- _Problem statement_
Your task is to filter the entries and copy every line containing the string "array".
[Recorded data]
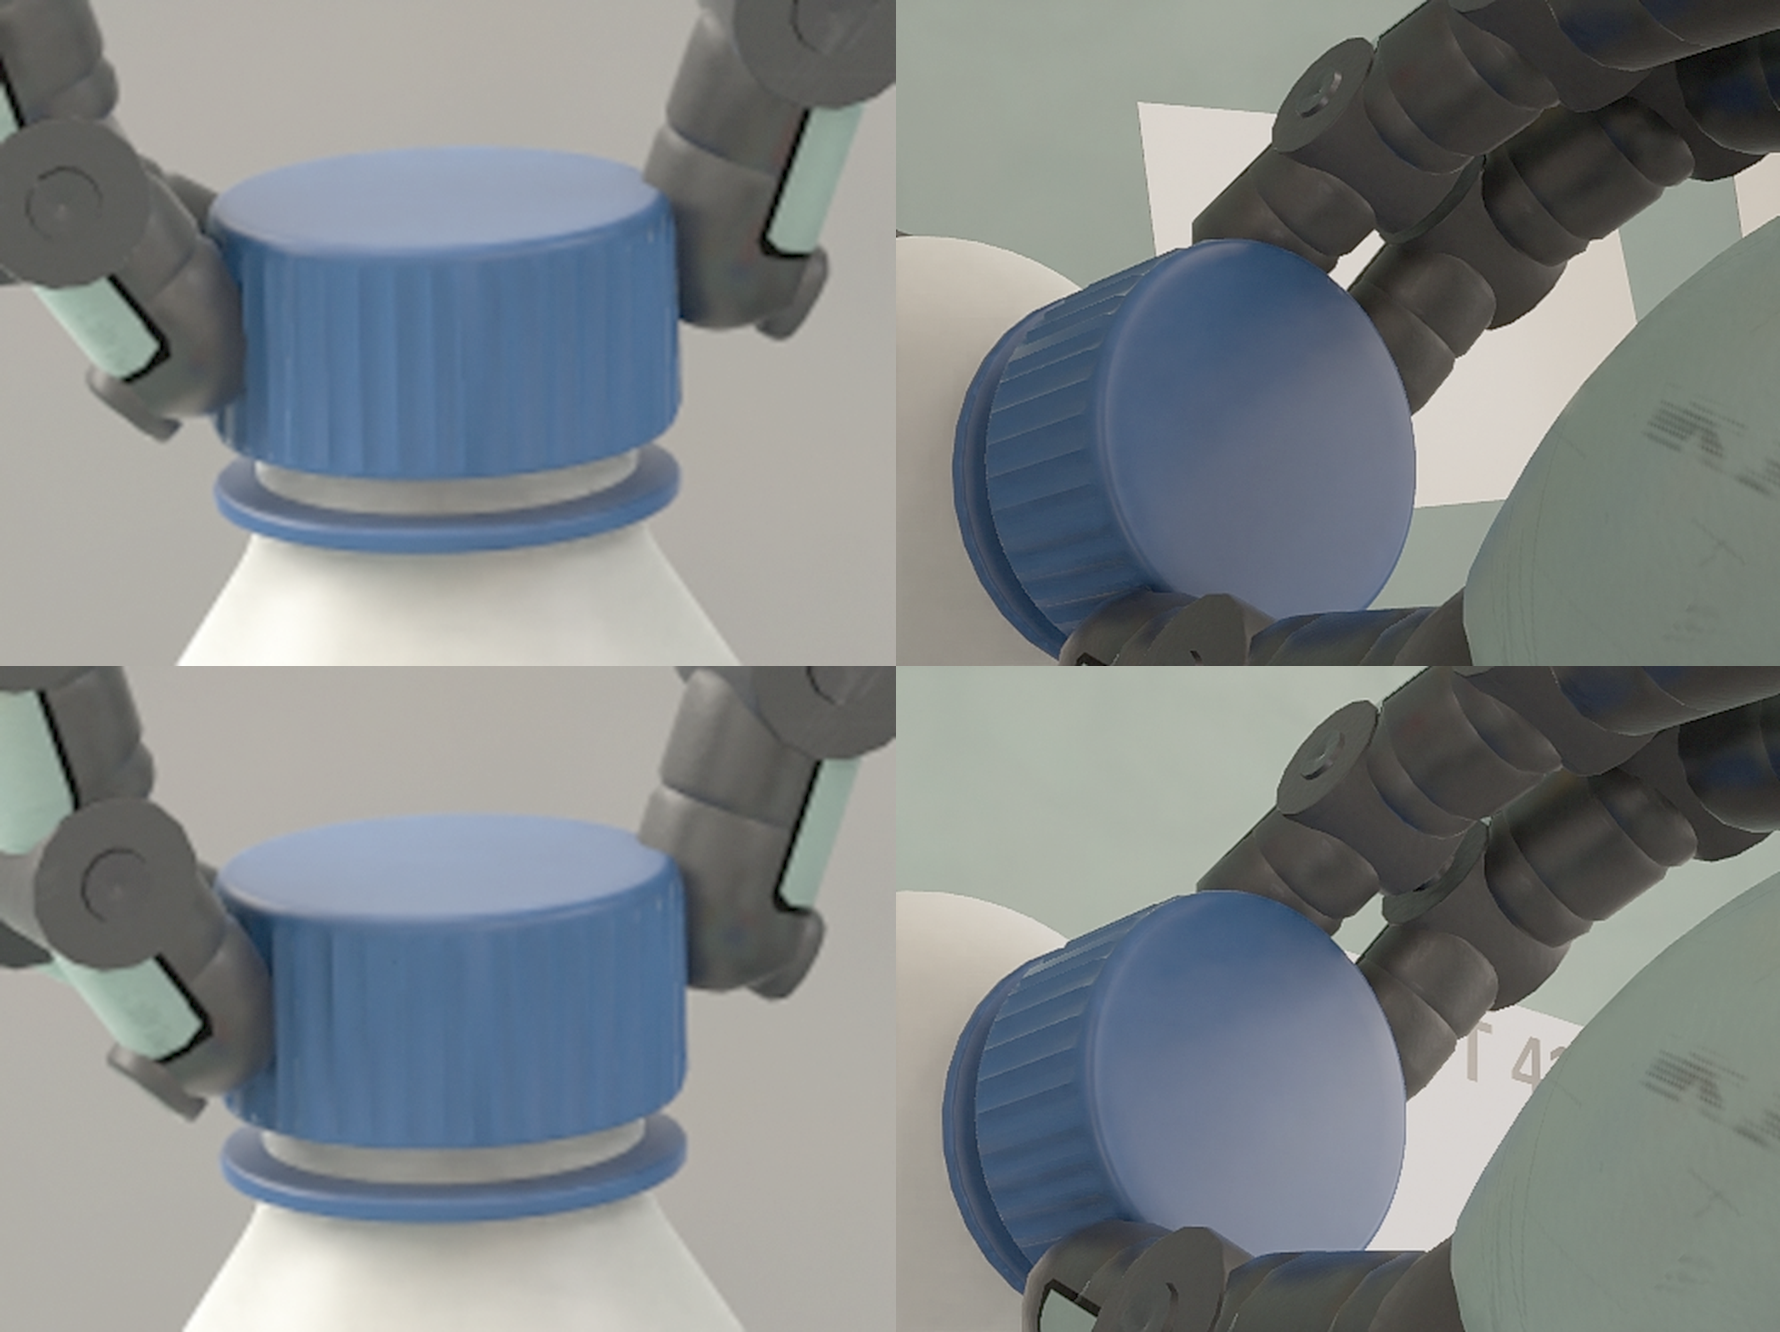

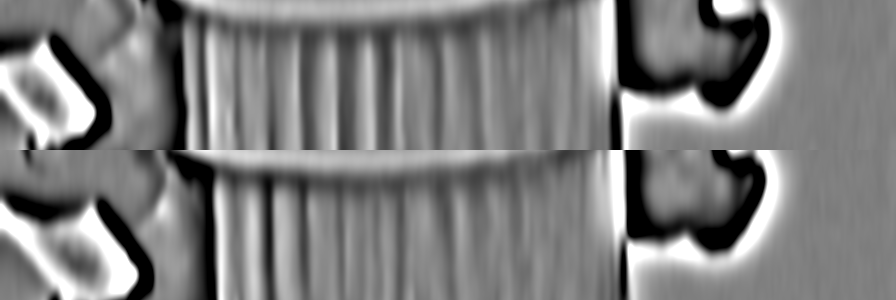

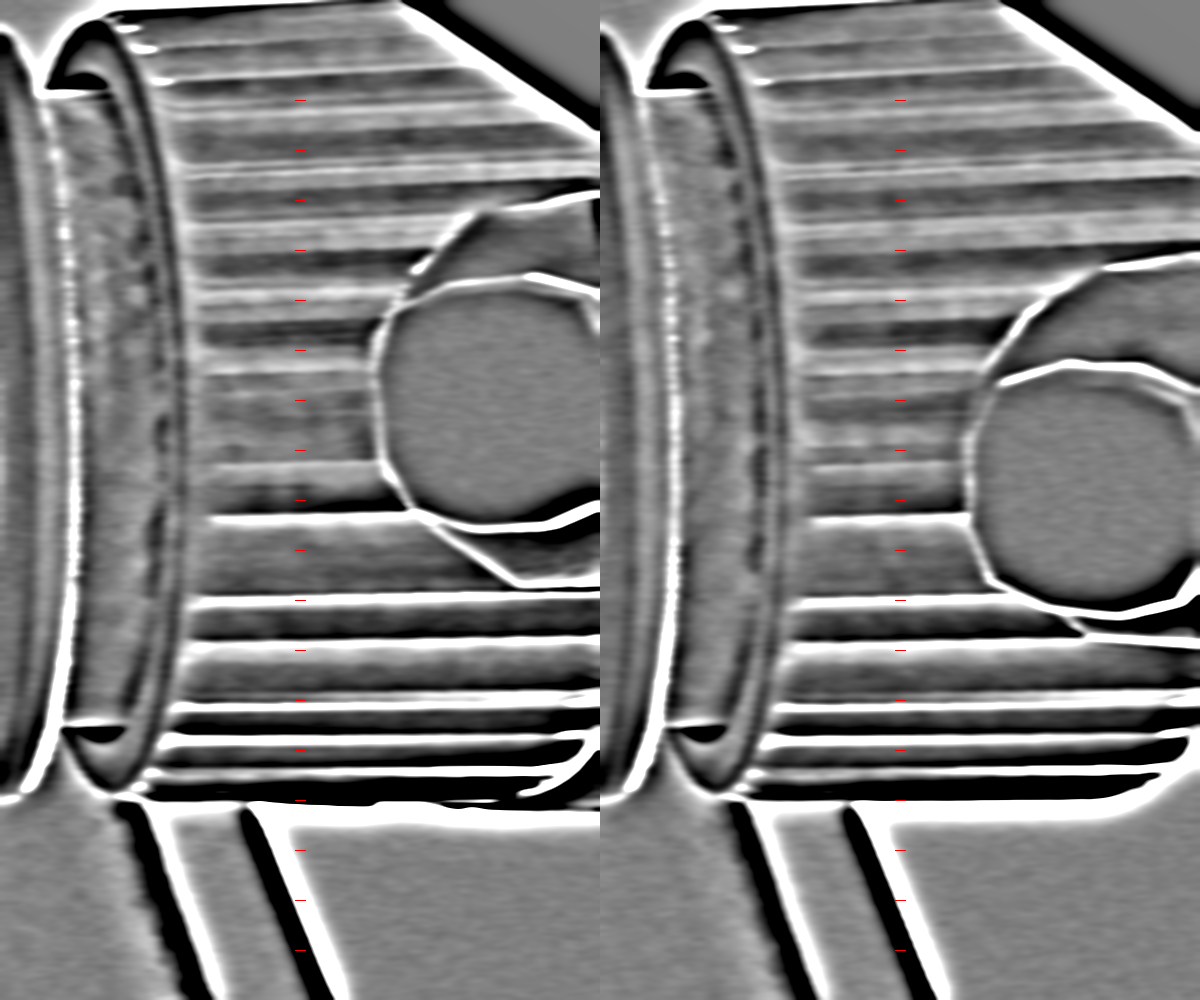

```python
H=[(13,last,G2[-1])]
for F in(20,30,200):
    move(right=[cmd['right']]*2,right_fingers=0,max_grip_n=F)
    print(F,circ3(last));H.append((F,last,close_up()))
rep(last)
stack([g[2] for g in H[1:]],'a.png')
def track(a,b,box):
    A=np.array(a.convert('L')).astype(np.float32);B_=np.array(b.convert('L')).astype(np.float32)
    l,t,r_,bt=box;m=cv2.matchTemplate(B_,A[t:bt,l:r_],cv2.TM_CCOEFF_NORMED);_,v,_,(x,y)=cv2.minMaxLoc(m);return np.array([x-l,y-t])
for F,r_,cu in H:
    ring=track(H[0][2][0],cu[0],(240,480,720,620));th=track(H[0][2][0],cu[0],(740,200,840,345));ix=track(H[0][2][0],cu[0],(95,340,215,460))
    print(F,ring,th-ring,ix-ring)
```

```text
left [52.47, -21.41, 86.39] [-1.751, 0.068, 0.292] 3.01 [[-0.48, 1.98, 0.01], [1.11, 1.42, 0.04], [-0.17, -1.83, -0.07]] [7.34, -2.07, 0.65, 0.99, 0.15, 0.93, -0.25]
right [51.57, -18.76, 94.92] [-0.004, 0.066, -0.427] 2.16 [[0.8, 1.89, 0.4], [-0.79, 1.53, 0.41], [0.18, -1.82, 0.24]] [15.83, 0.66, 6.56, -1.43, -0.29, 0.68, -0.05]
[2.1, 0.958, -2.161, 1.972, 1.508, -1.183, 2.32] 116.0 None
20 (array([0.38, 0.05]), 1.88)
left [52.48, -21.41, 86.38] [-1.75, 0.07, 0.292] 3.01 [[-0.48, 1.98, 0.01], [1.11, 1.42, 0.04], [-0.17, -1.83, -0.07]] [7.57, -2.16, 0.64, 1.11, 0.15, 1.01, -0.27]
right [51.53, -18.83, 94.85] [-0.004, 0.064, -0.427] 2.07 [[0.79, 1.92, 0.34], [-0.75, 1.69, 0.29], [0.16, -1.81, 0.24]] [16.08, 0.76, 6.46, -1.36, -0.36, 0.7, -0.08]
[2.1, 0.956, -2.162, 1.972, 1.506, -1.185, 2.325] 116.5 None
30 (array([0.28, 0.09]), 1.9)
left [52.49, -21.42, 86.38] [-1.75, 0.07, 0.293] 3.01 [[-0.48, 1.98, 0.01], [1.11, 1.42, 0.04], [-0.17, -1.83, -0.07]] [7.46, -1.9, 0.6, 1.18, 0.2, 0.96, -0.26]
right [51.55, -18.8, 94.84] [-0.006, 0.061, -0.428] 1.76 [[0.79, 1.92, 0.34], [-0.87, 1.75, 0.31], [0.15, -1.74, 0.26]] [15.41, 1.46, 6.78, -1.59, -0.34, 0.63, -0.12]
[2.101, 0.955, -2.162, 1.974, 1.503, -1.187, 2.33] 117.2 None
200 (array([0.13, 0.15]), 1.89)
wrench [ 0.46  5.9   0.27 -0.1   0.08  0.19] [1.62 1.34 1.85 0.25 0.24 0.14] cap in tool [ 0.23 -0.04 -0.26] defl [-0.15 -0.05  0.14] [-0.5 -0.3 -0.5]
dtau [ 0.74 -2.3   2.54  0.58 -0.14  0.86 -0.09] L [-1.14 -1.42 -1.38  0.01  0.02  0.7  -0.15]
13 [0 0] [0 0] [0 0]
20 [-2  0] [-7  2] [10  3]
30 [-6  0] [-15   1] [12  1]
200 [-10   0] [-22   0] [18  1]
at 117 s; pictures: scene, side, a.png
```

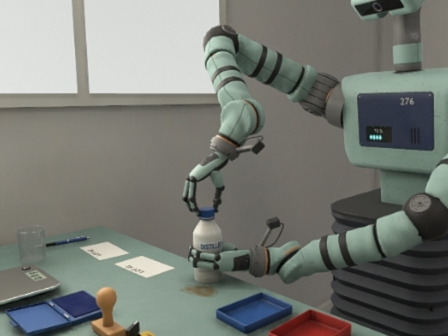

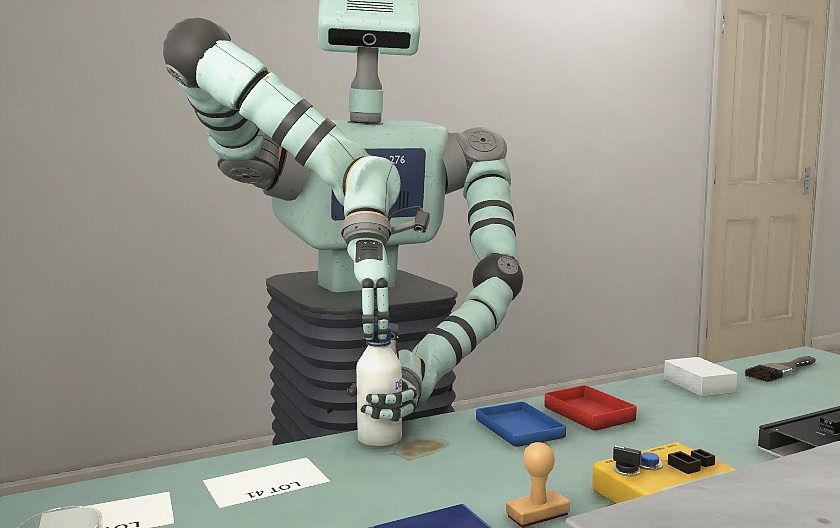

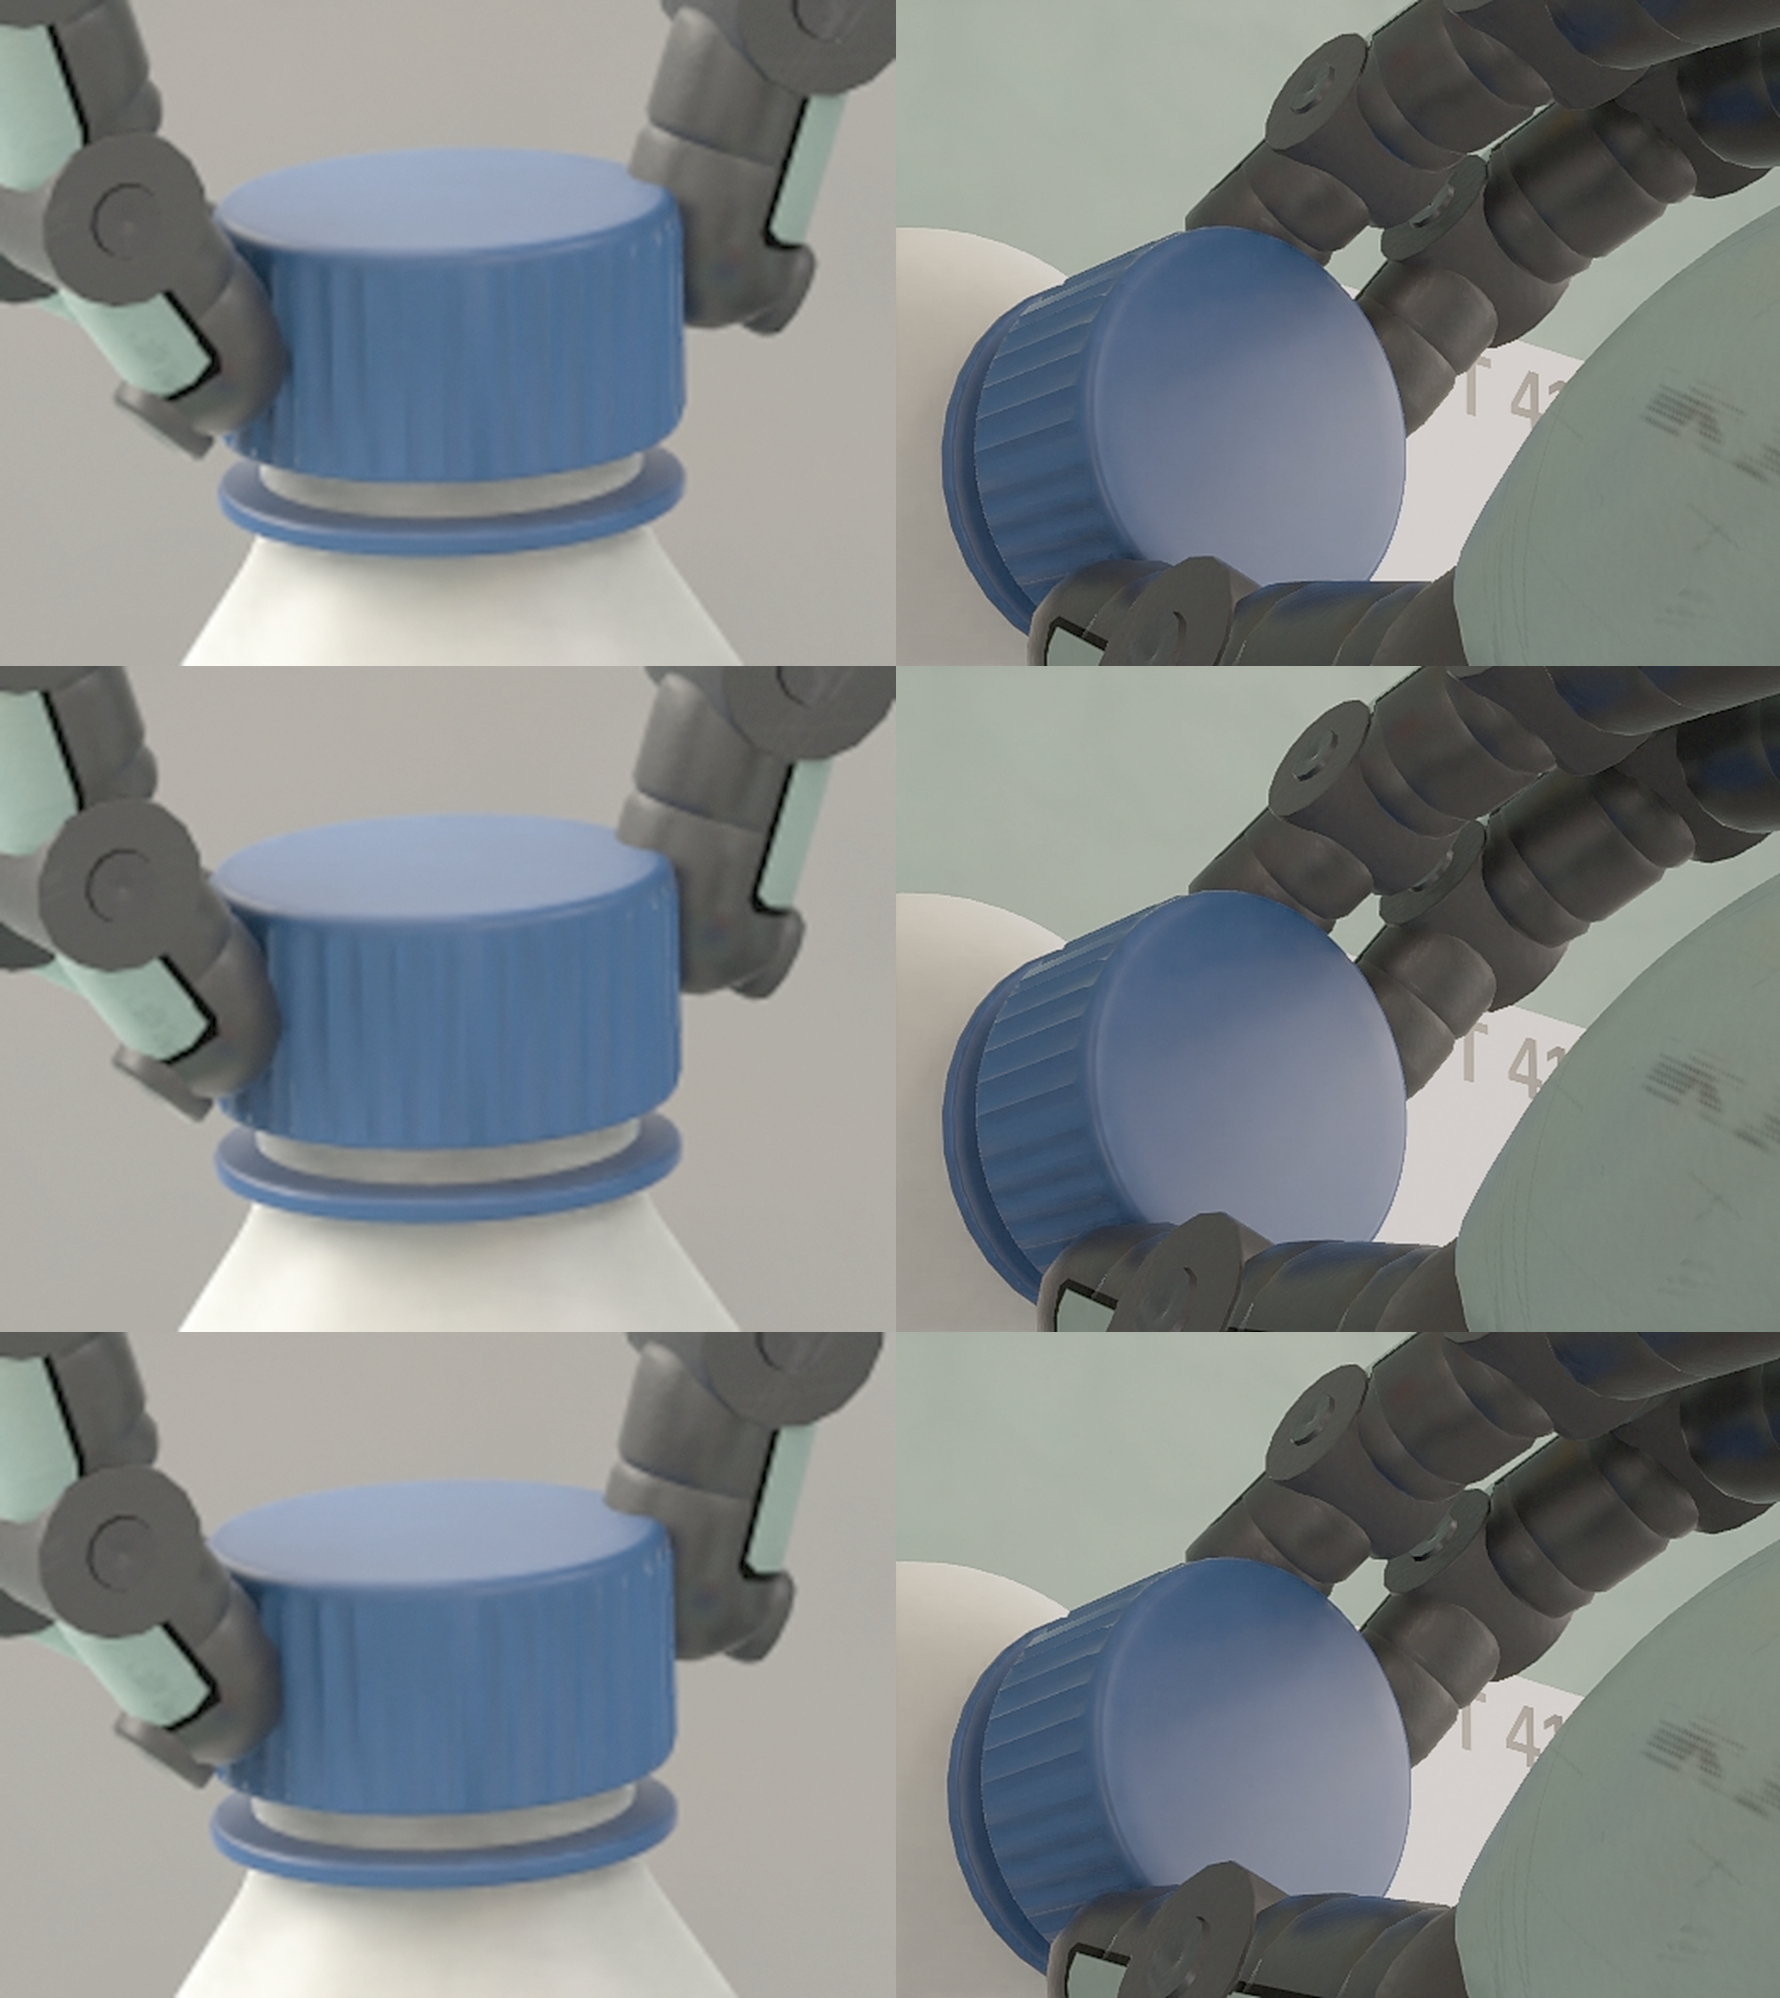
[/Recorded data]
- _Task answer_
    A=np.array(a.convert('L')).astype(np.float32);B_=np.array(b.convert('L')).astype(np.float32)
    l,t,r_,bt=box;m=cv2.matchTemplate(B_,A[t:bt,l:r_],cv2.TM_CCOEFF_NORMED);_,v,_,(x,y)=cv2.minMaxLoc(m);return np.array([x-l,y-t])
20 (array([0.38, 0.05]), 1.88)
30 (array([0.28, 0.09]), 1.9)
200 (array([0.13, 0.15]), 1.89)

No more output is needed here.